Two molecules of water have been trapped inside a fullerene cage allowing the formation of a hydrogen bond between the two molecules to be observed. It is the first time that the elusive dimer of water has been isolated and could open the way to fundamental studies of hydrogen bonding in water. The technique could also be used to study the interaction of pairs of other species at the single-molecule level, the researchers suggest.

Initially thought too small to contain two water molecules, Murata's team successfully trapped the dimer in a C70 cage © Nature Publishing Group

‘Monomers and dimers of water are rare,’ says Yasujiro Murata of Kyoto University, Japan, who led the research. ‘A water molecule wants to catch another water molecule to give a dimer, and at the same time the water dimer dissociates into two water molecules. The water dimer also wants to catch another water molecule to give a trimer. Following these processes, water in the gas phase exists as a mixture of oligomers: monomers and dimers are rare.’

In the past, a limited number of single atoms and molecules have been trapped in C60 fullerenes, including rare gases, dihydrogen and water. Murata’s team wanted to see if they could trap a single water molecule in the slightly larger cavity of a C70 fullerene.

To do this they used a ‘molecular surgical’ method to peel open part of the outer shell of the fullerene through the stepwise cleavage of targeted C=C bonds of the cage, to create an opening large enough for water to enter. They then exposed the ruptured cages to water at high temperature and pressures to try to force a single water molecule into the cage, before selective restoration of the C=C bonds to trap it.

The team used HPLC to separate the water-containing cages from those that remained empty. To their surprise, they found that while some cages had trapped a single water molecule, as expected, others had captured two water molecules. ‘We knew that the inner space of C60 was not large enough for two water molecules, and before this study we thought that was also true for C70,’ says Murata. ‘We were very surprised to observe cages containing two trapped water molecules.’

Stop on a dimer

NMR analysis of the two-water cages showed that the water molecules were connected by a hydrogen bond, which was constantly being cleaved and re-formed. The team also found that infrared spectroscopy provided distinct signals for empty cages, those containing one water molecule and those containing two water molecules.

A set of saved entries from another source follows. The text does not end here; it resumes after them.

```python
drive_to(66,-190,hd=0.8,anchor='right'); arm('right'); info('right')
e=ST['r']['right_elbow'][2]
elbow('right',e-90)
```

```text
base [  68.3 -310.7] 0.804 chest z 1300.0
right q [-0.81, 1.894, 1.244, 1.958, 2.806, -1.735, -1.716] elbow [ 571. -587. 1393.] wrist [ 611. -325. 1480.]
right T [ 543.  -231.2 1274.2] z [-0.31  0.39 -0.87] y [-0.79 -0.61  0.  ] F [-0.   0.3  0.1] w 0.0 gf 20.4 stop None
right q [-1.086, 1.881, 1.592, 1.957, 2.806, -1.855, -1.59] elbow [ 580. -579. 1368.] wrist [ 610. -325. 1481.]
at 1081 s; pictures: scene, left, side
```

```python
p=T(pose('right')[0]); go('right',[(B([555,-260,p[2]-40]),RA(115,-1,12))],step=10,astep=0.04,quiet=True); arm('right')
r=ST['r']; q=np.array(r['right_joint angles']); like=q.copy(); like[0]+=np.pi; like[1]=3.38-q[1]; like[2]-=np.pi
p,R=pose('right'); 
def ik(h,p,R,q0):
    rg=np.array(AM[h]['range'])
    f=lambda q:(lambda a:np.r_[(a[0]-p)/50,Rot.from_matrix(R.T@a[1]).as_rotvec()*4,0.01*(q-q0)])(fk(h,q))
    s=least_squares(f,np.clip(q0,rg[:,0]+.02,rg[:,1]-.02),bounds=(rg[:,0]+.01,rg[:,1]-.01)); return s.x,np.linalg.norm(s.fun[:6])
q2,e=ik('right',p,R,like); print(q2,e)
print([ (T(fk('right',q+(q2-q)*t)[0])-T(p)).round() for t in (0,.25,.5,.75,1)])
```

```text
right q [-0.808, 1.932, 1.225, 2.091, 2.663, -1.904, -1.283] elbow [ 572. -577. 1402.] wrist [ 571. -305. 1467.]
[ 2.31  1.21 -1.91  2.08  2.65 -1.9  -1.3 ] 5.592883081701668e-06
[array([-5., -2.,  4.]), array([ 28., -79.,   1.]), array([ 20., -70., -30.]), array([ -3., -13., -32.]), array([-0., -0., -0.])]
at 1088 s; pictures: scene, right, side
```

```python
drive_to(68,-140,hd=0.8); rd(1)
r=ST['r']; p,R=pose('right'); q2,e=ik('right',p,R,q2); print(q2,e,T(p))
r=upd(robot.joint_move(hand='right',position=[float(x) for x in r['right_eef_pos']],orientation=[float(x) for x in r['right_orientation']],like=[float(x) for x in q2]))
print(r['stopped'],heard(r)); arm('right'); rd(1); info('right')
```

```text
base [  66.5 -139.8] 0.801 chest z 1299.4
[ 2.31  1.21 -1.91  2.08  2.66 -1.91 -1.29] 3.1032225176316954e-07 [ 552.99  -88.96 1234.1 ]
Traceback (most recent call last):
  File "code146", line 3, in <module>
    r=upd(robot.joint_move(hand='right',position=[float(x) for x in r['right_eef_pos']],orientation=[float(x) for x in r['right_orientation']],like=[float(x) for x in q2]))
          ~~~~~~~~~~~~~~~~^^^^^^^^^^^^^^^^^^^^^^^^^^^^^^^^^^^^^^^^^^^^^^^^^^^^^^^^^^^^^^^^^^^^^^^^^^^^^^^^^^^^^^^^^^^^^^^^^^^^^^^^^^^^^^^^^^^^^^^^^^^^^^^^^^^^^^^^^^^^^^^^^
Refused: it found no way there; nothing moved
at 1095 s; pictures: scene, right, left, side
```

After introducing water into an open C70 derivative (β-13mem) under high pressure, the fullerene cage was closed in a two step reaction © Nature Publishing Group

‘In this study we have clarified that two chemical species can be put inside a C70,’ says Murata. This could be extended to species other than water, he suggests, ‘and we can then study the chemical reaction of these two species at the single-molecule level’. The system also allows the study of single water molecules without any hydrogen bonding.

Other experts in the field are intrigued by the possibilities that the new work offers. ‘Each cage becomes a “nanolaboratory”, in which the interaction of two water molecules may be studied under a wide range of conditions, approximately isolated from the environment,’ says Malcolm Levitt of the University of Southampton in the UK . ‘This material is likely to be a superb playground for testing models of intermolecular interactions and hydrogen bonding, for studying quantum confinement effects and, perhaps, providing a pathway to new sorts of materials.’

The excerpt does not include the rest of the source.